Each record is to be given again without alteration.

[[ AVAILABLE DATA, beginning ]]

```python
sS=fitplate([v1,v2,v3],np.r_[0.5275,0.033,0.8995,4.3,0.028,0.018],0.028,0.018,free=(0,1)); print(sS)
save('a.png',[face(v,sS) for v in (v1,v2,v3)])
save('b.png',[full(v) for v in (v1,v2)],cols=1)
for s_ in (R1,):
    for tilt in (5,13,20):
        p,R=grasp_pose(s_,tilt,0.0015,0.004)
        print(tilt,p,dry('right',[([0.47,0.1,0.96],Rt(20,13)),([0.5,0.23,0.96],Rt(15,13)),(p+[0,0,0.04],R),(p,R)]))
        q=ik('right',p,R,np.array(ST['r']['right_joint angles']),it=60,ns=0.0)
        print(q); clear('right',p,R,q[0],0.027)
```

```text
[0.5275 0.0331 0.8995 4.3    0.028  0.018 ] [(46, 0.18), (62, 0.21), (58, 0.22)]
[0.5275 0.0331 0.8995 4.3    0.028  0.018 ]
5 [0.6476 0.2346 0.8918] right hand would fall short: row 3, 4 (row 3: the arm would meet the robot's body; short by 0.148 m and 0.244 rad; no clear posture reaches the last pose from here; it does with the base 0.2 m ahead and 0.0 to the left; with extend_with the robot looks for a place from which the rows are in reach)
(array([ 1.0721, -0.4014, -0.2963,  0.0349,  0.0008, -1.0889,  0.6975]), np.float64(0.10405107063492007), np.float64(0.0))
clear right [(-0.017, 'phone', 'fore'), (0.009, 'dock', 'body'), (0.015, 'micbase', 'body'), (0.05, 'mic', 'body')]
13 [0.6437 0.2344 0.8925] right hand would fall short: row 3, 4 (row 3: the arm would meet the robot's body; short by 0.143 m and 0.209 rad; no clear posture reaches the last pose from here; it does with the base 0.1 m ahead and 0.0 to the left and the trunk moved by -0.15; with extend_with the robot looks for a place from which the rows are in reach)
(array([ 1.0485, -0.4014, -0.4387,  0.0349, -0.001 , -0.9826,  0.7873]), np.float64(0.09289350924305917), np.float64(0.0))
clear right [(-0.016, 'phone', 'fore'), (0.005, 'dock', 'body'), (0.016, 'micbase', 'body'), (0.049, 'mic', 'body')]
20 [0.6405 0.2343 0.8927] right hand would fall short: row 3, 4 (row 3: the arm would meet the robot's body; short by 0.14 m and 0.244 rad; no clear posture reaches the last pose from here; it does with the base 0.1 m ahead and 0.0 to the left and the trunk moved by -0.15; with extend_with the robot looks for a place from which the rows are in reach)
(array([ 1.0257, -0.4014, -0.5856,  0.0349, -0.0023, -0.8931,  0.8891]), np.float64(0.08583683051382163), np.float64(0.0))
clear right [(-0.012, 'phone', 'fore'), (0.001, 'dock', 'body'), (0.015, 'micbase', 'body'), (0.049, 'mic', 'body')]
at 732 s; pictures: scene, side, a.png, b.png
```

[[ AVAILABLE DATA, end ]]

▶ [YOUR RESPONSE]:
```python
sS=fitplate([v1,v2,v3],np.r_[0.5275,0.033,0.8995,4.3,0.028,0.018],0.028,0.018,free=(0,1)); print(sS)
save('a.png',[face(v,sS) for v in (v1,v2,v3)])
save('b.png',[full(v) for v in (v1,v2)],cols=1)
for s_ in (R1,):
    for tilt in (5,13,20):
        p,R=grasp_pose(s_,tilt,0.0015,0.004)
        print(tilt,p,dry('right',[([0.47,0.1,0.96],Rt(20,13)),([0.5,0.23,0.96],Rt(15,13)),(p+[0,0,0.04],R),(p,R)]))
        q=ik('right',p,R,np.array(ST['r']['right_joint angles']),it=60,ns=0.0)
        print(q); clear('right',p,R,q[0],0.027)
```

```text
[0.5275 0.0331 0.8995 4.3    0.028  0.018 ] [(46, 0.18), (62, 0.21), (58, 0.22)]
[0.5275 0.0331 0.8995 4.3    0.028  0.018 ]
5 [0.6476 0.2346 0.8918] right hand would fall short: row 3, 4 (row 3: the arm would meet the robot's body; short by 0.148 m and 0.244 rad; no clear posture reaches the last pose from here; it does with the base 0.2 m ahead and 0.0 to the left; with extend_with the robot looks for a place from which the rows are in reach)
(array([ 1.0721, -0.4014, -0.2963,  0.0349,  0.0008, -1.0889,  0.6975]), np.float64(0.10405107063492007), np.float64(0.0))
clear right [(-0.017, 'phone', 'fore'), (0.009, 'dock', 'body'), (0.015, 'micbase', 'body'), (0.05, 'mic', 'body')]
13 [0.6437 0.2344 0.8925] right hand would fall short: row 3, 4 (row 3: the arm would meet the robot's body; short by 0.143 m and 0.209 rad; no clear posture reaches the last pose from here; it does with the base 0.1 m ahead and 0.0 to the left and the trunk moved by -0.15; with extend_with the robot looks for a place from which the rows are in reach)
(array([ 1.0485, -0.4014, -0.4387,  0.0349, -0.001 , -0.9826,  0.7873]), np.float64(0.09289350924305917), np.float64(0.0))
clear right [(-0.016, 'phone', 'fore'), (0.005, 'dock', 'body'), (0.016, 'micbase', 'body'), (0.049, 'mic', 'body')]
20 [0.6405 0.2343 0.8927] right hand would fall short: row 3, 4 (row 3: the arm would meet the robot's body; short by 0.14 m and 0.244 rad; no clear posture reaches the last pose from here; it does with the base 0.1 m ahead and 0.0 to the left and the trunk moved by -0.15; with extend_with the robot looks for a place from which the rows are in reach)
(array([ 1.0257, -0.4014, -0.5856,  0.0349, -0.0023, -0.8931,  0.8891]), np.float64(0.08583683051382163), np.float64(0.0))
clear right [(-0.012, 'phone', 'fore'), (0.001, 'dock', 'body'), (0.015, 'micbase', 'body'), (0.049, 'mic', 'body')]
at 732 s; pictures: scene, side, a.png, b.png
```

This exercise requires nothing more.